Two hours later, as the remnants of the flight passed over northern Bougainville, Jack Read counted only eight survivors.

V
AST QUANTITIES OF MUNITIONS, EQUIPMENT,
and supplies remained to be brought ashore. A thousand drums of aviation gasoline for Gavutu, 1,500 drums for Guadalcanal; small arms and machine-gun ammunition; aviation lubricating oil, engine spares, radio equipment, water distillation equipment, and water cans. Semaphore flags, Aldis lamps, smoke signaling devices, binoculars, typewriters, pencils, message blanks. Sixty days' rations for all troops.
24
Crates and drums had been landed haphazardly on Beach Red, and the shoreline was so congested with unsorted supplies that General Vandegrift had to ask Turner to suspend landing operations. With no advanced port facilities available, everything had to be transferred into small craft, manhandled up the beach, and sorted into supply dumps. Two days of air attacks had left barely a scratch on the fleet, but the recurring threats had required Turner's ships to maneuver evasively for hours on end, during which time nothing could be unloaded.

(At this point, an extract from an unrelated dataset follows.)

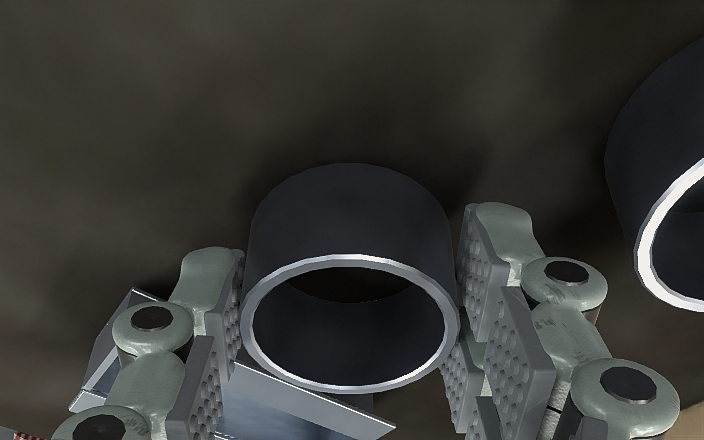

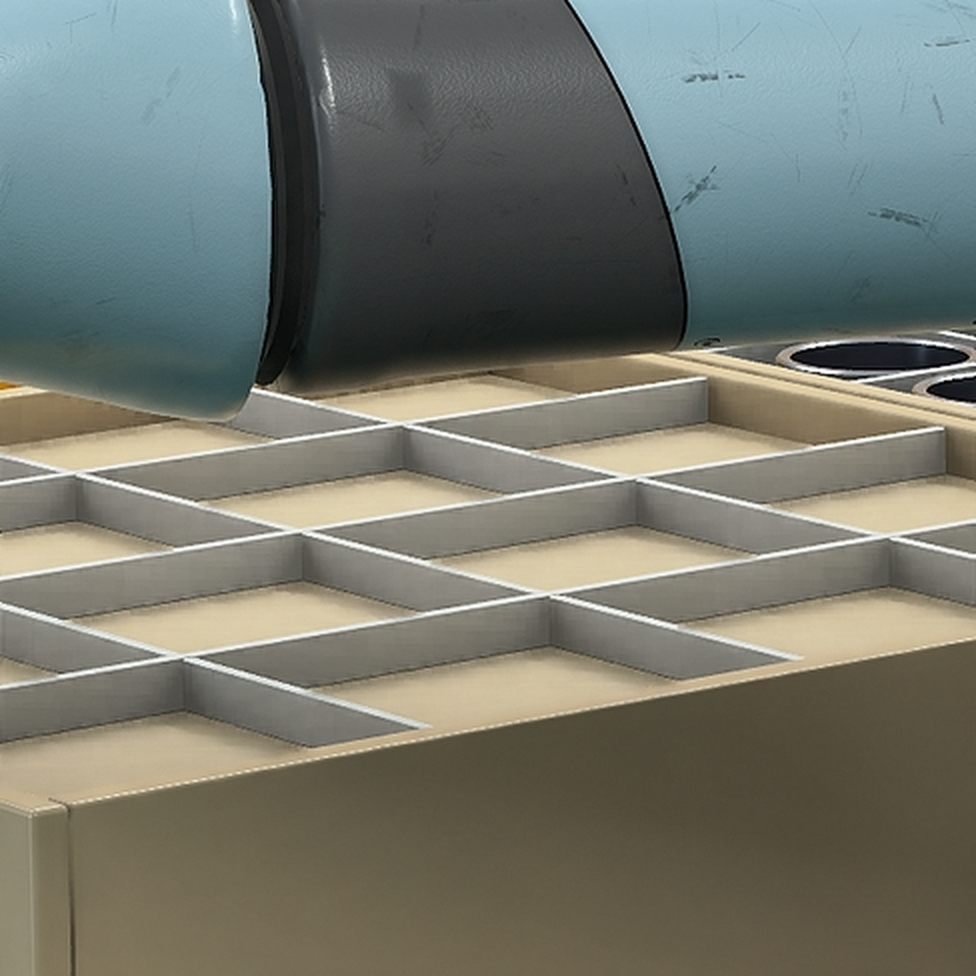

The danger of beach congestion had been anticipated, but in the rush to plan and execute
WATCHTOWER
, the commanders had never faced it squarely. The landing craft were poor substitutes for proper cargo lighters.

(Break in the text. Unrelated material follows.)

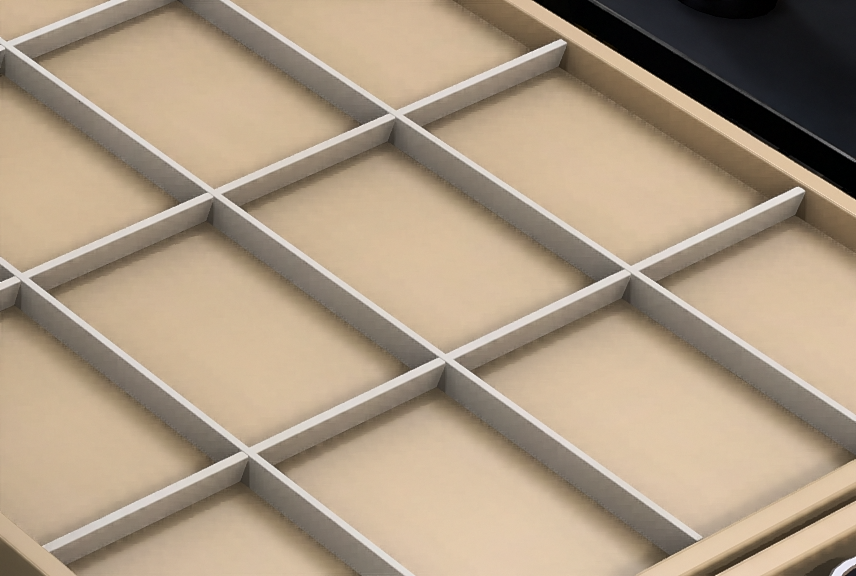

Navy beachmasters had neither the training nor the experience to do the job properly—but even if they had, there were not enough laborers. Turner's operation plan specified that “Shore Party Commanders will call upon troop commanders in their immediate vicinity for assistance in handling supplies from landing beaches to dumps. Prisoners and stragglers will be used to assist in this task.”
25
But no marine unit had been detailed to the task in advance, and the navy boat crews were not numerous enough to do the work. More hands were needed on the beaches.